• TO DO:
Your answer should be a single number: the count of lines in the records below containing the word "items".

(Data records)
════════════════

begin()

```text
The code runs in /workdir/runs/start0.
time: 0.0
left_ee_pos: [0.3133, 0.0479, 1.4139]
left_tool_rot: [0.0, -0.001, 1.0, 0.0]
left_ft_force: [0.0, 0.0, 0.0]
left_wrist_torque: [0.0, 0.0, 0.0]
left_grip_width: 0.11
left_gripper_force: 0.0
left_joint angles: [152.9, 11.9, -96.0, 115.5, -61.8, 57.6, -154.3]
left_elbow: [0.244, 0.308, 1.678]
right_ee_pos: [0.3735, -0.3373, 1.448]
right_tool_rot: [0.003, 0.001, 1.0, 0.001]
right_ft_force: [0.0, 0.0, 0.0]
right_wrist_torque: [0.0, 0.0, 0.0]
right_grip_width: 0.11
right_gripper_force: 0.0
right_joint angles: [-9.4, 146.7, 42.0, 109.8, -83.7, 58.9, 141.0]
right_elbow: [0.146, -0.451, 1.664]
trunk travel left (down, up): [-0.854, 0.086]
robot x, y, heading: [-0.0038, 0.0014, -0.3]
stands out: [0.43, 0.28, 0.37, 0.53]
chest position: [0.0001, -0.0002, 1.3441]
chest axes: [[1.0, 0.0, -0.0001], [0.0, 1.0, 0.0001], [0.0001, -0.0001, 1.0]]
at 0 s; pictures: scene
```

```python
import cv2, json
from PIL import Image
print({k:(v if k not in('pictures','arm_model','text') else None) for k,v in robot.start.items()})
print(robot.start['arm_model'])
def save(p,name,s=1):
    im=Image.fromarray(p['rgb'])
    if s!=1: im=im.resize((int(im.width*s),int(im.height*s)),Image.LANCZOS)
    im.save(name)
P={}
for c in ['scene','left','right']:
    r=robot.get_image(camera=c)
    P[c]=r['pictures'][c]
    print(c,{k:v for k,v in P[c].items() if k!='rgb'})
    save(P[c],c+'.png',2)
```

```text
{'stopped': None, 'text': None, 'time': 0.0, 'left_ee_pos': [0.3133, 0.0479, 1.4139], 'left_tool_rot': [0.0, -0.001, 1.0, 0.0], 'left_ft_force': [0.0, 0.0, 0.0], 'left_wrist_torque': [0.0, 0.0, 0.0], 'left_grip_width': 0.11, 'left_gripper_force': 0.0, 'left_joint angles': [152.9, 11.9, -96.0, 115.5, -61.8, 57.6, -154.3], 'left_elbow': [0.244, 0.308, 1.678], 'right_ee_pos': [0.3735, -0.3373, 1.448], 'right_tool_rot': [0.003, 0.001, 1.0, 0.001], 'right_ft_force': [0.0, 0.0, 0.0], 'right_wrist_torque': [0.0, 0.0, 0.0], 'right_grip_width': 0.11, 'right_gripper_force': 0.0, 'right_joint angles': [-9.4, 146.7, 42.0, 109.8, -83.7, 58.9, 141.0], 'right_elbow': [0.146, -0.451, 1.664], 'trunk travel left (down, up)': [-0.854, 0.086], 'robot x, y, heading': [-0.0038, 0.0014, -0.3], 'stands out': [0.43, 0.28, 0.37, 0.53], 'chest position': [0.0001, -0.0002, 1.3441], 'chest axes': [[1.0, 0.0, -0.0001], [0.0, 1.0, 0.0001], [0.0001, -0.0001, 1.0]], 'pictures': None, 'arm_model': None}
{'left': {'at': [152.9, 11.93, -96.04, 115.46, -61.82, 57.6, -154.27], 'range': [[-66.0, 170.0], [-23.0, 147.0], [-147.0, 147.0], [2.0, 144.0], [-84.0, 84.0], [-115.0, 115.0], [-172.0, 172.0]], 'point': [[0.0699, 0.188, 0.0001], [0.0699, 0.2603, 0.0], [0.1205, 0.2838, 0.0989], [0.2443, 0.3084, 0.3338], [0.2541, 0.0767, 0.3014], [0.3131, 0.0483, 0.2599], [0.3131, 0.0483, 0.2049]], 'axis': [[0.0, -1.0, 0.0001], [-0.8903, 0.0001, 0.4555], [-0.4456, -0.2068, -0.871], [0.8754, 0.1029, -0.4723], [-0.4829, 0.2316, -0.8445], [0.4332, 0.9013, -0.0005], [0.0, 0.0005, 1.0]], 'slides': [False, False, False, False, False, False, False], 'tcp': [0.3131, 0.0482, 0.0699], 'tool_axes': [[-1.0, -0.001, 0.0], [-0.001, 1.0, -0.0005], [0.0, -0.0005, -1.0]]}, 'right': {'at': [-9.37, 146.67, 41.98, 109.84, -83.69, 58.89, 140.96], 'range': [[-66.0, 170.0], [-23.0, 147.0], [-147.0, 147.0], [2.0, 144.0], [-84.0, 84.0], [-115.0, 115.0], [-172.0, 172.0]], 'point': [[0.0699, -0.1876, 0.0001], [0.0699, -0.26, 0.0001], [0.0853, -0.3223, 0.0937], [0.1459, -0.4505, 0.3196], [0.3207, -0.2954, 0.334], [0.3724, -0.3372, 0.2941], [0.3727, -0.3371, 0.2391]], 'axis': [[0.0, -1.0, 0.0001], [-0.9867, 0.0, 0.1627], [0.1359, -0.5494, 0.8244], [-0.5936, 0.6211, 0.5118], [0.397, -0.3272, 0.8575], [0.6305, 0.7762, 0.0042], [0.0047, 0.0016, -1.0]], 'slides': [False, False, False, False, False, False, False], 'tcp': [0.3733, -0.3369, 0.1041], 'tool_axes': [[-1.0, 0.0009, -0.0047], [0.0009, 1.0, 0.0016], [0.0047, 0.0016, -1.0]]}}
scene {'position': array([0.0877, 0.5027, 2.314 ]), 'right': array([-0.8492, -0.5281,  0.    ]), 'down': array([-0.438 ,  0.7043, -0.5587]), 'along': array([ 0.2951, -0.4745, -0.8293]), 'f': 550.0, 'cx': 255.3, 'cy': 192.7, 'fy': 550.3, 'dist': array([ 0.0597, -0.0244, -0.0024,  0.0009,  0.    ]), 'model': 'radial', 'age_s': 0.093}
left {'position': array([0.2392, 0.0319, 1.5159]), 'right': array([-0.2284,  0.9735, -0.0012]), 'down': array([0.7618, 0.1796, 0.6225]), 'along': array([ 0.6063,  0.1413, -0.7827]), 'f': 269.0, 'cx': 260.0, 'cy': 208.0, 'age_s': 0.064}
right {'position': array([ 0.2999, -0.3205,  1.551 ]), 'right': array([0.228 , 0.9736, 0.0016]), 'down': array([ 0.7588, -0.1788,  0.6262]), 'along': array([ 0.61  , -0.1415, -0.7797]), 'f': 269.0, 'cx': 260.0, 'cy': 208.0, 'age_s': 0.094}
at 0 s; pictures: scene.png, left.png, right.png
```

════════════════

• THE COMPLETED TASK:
2